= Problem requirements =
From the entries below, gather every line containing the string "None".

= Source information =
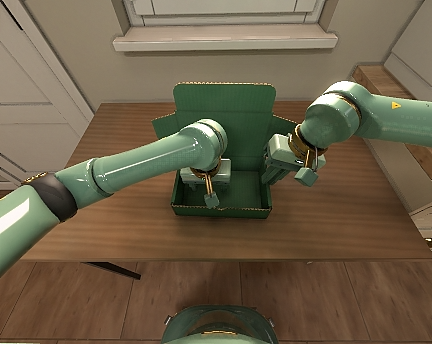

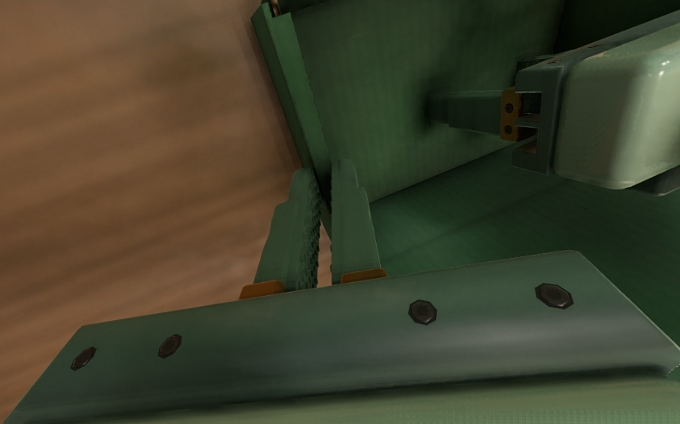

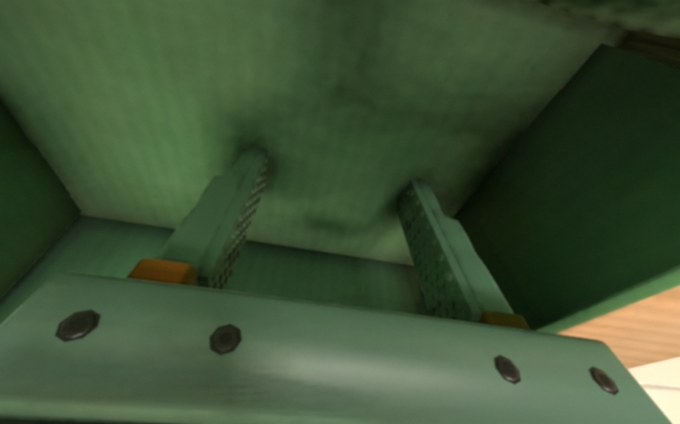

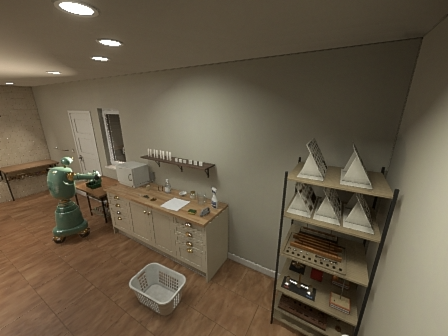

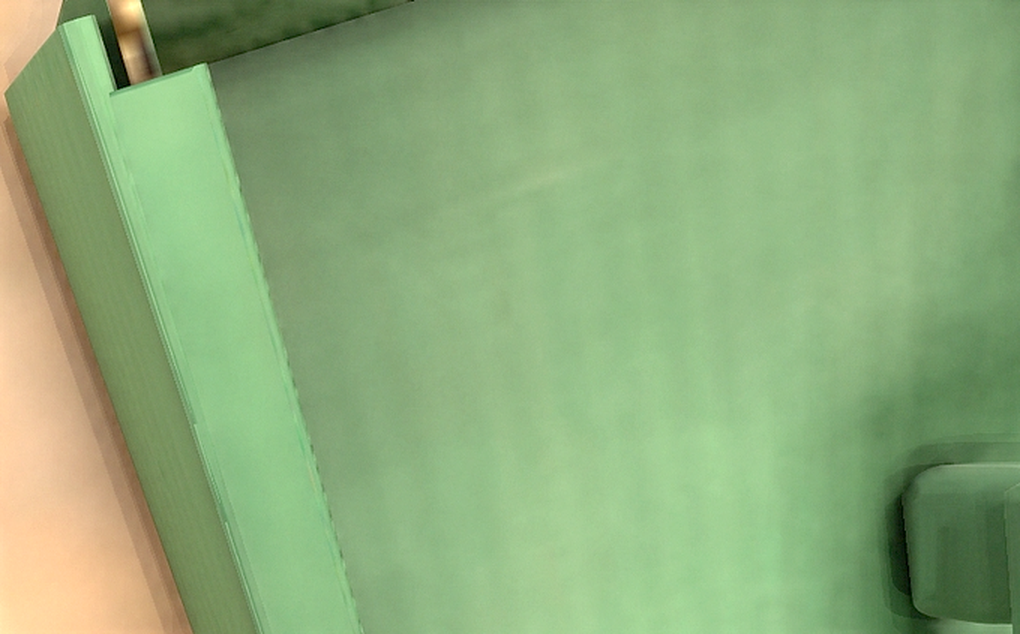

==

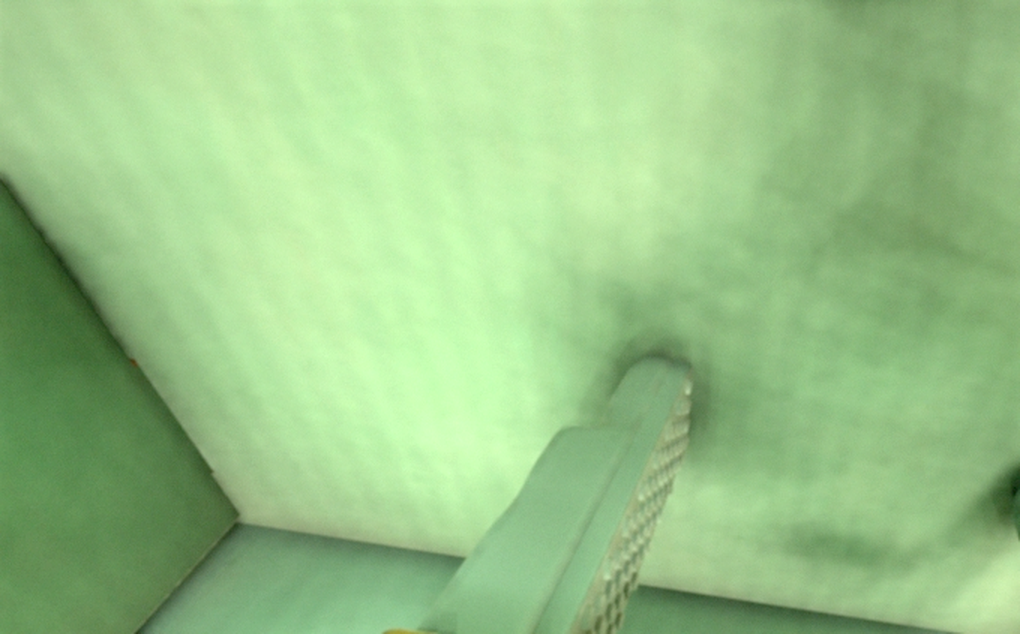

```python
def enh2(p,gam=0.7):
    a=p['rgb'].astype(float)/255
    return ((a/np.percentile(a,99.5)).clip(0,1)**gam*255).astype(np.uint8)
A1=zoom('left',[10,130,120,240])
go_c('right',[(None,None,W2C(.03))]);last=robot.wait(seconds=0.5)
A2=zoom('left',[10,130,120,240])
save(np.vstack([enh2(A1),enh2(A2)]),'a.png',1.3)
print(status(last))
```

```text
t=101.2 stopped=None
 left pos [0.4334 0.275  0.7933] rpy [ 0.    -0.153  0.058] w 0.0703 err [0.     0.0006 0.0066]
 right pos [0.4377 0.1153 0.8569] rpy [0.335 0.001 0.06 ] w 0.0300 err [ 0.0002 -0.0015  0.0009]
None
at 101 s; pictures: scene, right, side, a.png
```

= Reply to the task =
go_c('right',[(None,None,W2C(.03))]);last=robot.wait(seconds=0.5)
t=101.2 stopped=None
None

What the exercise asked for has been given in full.